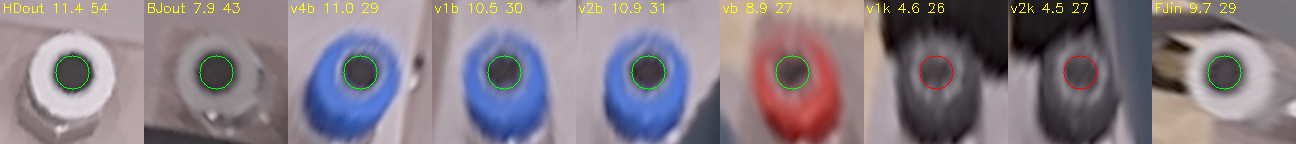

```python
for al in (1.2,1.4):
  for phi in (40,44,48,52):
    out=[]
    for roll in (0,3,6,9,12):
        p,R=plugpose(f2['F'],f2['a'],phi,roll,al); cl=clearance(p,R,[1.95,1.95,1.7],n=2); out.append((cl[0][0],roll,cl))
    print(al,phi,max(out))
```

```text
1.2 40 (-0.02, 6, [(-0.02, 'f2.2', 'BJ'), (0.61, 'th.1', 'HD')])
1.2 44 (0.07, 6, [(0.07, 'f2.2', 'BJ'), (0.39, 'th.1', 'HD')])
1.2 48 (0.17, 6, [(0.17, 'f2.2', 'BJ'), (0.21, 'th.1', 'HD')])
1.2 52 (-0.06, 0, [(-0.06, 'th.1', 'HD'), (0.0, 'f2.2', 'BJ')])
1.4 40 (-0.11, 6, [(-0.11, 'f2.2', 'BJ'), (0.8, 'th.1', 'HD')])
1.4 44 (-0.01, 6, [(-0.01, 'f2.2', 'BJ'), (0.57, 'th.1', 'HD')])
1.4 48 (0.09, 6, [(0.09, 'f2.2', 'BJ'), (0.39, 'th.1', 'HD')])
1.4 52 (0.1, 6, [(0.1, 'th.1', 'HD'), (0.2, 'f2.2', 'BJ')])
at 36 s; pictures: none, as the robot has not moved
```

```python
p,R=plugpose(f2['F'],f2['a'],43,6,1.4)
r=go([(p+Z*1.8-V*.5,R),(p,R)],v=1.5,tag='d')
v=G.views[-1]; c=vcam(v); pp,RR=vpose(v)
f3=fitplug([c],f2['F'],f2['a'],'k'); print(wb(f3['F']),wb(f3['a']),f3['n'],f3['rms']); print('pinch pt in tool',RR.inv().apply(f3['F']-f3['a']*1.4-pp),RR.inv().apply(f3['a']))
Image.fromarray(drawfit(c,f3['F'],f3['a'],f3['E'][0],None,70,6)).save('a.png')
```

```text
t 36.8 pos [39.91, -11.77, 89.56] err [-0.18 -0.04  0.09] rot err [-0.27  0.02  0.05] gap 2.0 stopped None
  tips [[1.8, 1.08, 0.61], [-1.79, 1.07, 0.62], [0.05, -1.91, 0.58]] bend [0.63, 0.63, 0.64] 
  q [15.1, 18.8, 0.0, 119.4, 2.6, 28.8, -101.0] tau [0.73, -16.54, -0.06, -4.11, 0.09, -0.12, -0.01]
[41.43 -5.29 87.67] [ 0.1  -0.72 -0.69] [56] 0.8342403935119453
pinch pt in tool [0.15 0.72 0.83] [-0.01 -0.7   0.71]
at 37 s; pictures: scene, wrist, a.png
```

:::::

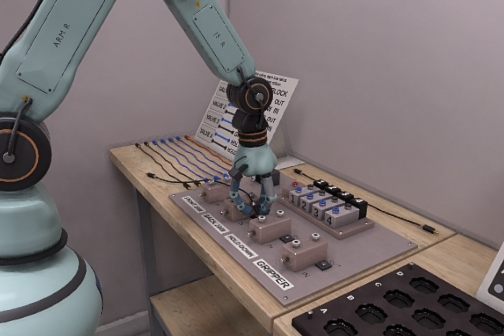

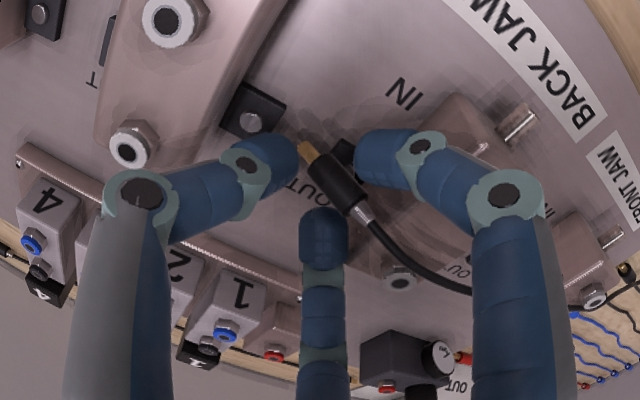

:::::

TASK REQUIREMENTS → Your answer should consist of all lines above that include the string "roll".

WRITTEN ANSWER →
    for roll in (0,3,6,9,12):
        p,R=plugpose(f2['F'],f2['a'],phi,roll,al); cl=clearance(p,R,[1.95,1.95,1.7],n=2); out.append((cl[0][0],roll,cl))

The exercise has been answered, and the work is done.